Der Schluß, daß hier ehemals verdiente Zusammenhänge von operativen Gruppen des Bundesamtes für Verfassungsschutz unterwandert oder sogar übernommen wurden liegt nicht nur nahe sondern drängt sich massiv auf. Ob dies wirklich so ist, werden wir erst im nächsten System erfahren, wenn wir unsere Akten lesen... zur Zeit ist jedoch klar, daß mit diesen Gruppen nicht zu arbeiten ist. Es liegen aber auch Aussagen (und Erfahrungen) von ihnen vor, daß sie eh' nicht kooperationsbereit sind. (Dabei könnte mensch sie dann ja endgültig als Spitzel oder zumindest als inkompetent entlarven.)

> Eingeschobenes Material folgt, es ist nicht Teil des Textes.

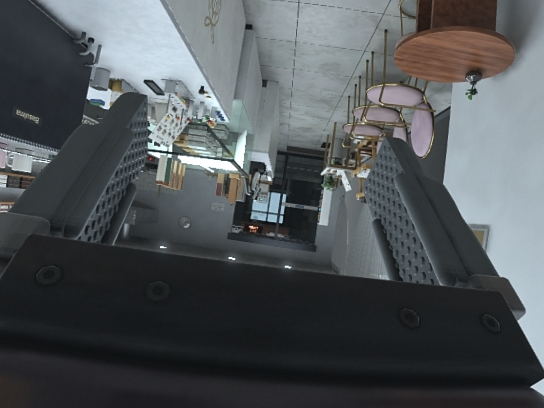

Daher gilt: Angehörige dieser Gruppen und (sonstige) Mitarbeiter der Polizei und der Nachrichtendienste (auch informelle und privat) sind gem. § 6 (1) Versammlungsgesetz von diesem Treffen ausgeschlossen!
Entsprechend gelten §§ 12 und 12a Versamml.G.
Traurig, das sowas nötig ist aber scho' schön, dt. Gesetze zur Abwechslung ma' für uns anwenden zu können.